= Paddy Island =

Island in Queensland, Australia

Paddy Island was an island in the Burnett River, northeast of the city of Bundaberg in Queensland, Australia. It holds historical significance and has been a site of various events over the years. Originally an island in the Burnett River, Paddy Island has seen frontier conflicts involving squatters and station hands from surrounding properties, resulting in significant confrontations with Aboriginal communities in the area.

==Etymology==

Fragment from Survey Plan W37.55 of the Burnett River and Eight Portions of Land Therein, Applied for Under the "Sugar and Coffee Regulations" County of Cook; 29 September 1868.

On a survey plan of the Burnett River transmitted to the Queensland Surveyor General on Tuesday, 29 September 1868, the island was referenced as Coodes Island by the District Surveyor John Charlton Thompson (1827–1878).

==The Death of Blaxland and the Taribelang Tragedy==

At Tirroan (later Gin Gin) Station on Monday, 4 June 1849, two young brothers, John and Peter Pegg, were out shepherding sheep when they were speared to death by local Taribelang clansmen.

Gregory Blaxland Jr, the seventh and youngest son of the pioneer, farmer and explorer Gregory Blaxland (17 June 1778 – 1 January 1853), "organized a punitive party to deal with the savages", which culminated in a bloody skirmish at the site of Gibson and Howes' sugar plantation at 'the Cedars', south of Bundaberg."The blacks were shown no mercy, but (they) .. put up a mighty fight against the firearms of the whites, they of course having no better weapons than spears."Blaxland Jr was "regarded (by the Taribelang clansmen) as their chief enemy as all actions against the blacks was directed by him." When the opportunity for retaliation presented itself, Gregory Blaxland Jr. was ambushed, abducted, and violently clubbed to death at his pastoral station in early August 1850.

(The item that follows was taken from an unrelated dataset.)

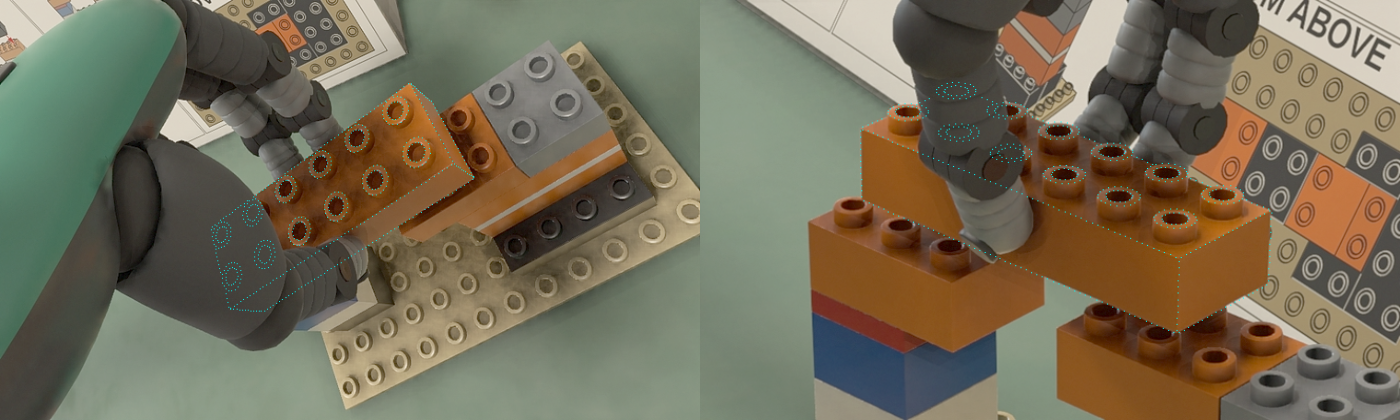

A retaliatory party "was organized among all (the) settlers and their employees, and they set out on their mission of revenge." Guided by a 'friendly gin', the "fugitive blacks were tracked down the Burnett River, where they had foregathered at a place now called (Waterview Station) Paddy's Island, not far from the mouth of the river."

Following these events, it is estimated that the death toll numbered in the hundreds. Many were slaughtered whilst trying to cross from the west bank of the Burnett River to Paddy Island.

Today, the custodianship of Paddy's Island is a point of contention between neighbouring tribes and a number of traditional owners.